Unfortunately, there are key skills that seem to continuously slip beneath the radars of both supervisors and institutions. Here are the top 3 skills that I wish every every young researcher learnt and perfected throughout their careers:

Writing ​

Writing will make or break an academic career. You can’t produce papers or win grants if you’re not a great writer. In fact, I tell all my students that being a scientist, means being a writer.

Still, most universities provide few courses in academic writing. Hardly any have courses on how to build a sustainable writing practice.
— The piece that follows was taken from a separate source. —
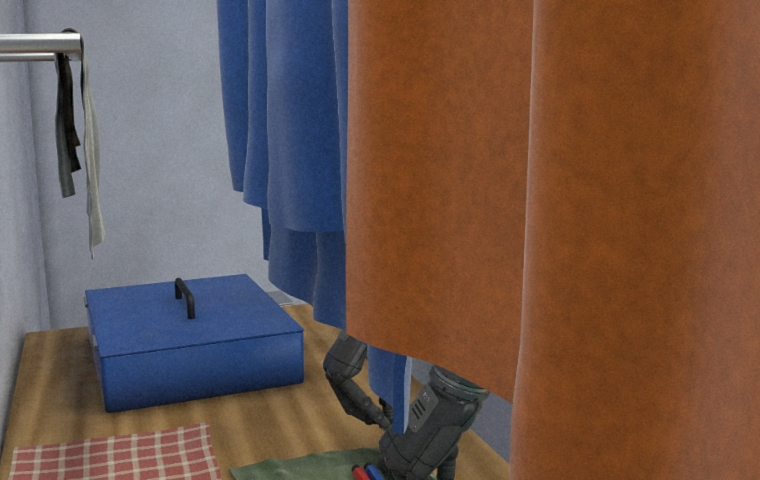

As a supervisor, don’t rely on osmosis. Make sure your students become great writers.

Economy and finances ​

Do NOT shield your students from the boring tasks of budgeting and managing the group’s finances. The more they understand of the academic financial mayhem, grant cycles, what person-months mean and who the project economist actually is - the better. Teaching them economy means you are setting them up for success! In turn, you get a research group that dosen’t think reagents grow on trees.

Data management and governance ​

This key skill is often reduced to the mandatory DMP - which you click through in a hurry and never look at again. I see research groups struggling with this every day. Keeping a digital lab organized is surprisingly difficult. You don’t want to rely on one single post doc’s internalized map of the folders. Educate your PhDs in data management and governance, and it will make everyone’s lives easier.

What would you add to this list?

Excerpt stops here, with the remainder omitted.